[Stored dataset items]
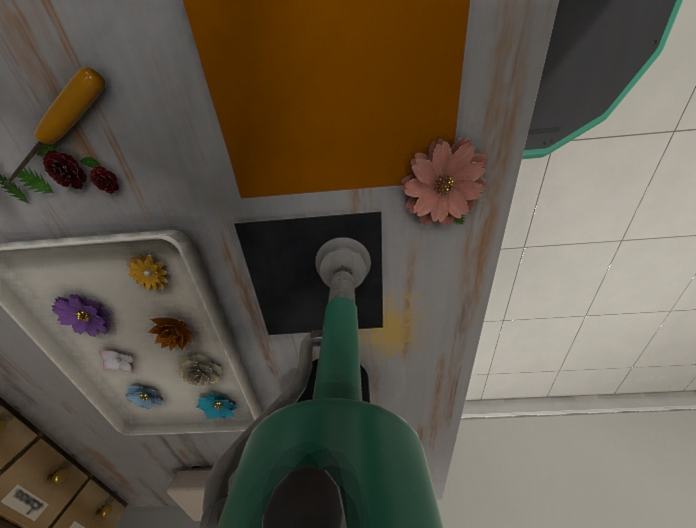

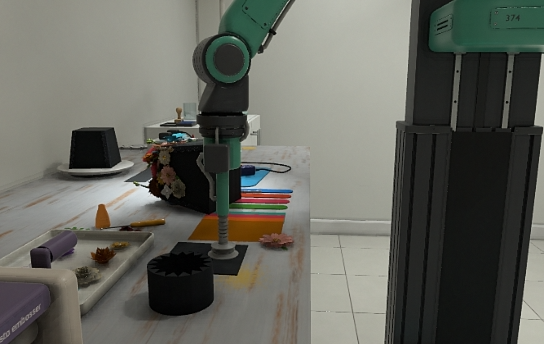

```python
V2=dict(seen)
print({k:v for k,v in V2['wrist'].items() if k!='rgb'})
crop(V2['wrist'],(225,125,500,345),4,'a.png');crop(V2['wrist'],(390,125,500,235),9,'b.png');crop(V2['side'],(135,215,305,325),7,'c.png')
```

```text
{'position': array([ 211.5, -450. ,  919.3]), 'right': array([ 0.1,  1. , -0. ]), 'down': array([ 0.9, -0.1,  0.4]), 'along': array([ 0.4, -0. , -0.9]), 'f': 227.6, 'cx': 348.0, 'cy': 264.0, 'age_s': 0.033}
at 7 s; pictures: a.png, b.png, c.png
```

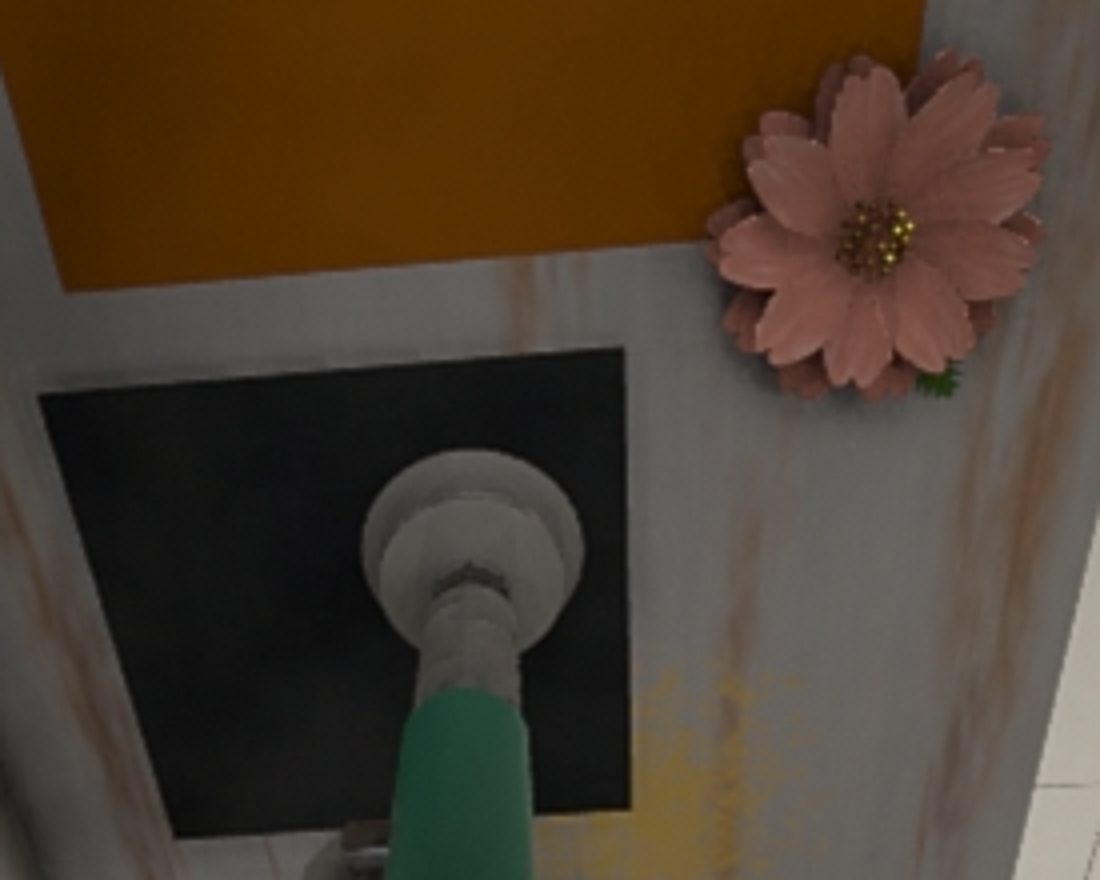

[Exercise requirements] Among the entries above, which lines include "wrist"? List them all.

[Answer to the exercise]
print({k:v for k,v in V2['wrist'].items() if k!='rgb'})
crop(V2['wrist'],(225,125,500,345),4,'a.png');crop(V2['wrist'],(390,125,500,235),9,'b.png');crop(V2['side'],(135,215,305,325),7,'c.png')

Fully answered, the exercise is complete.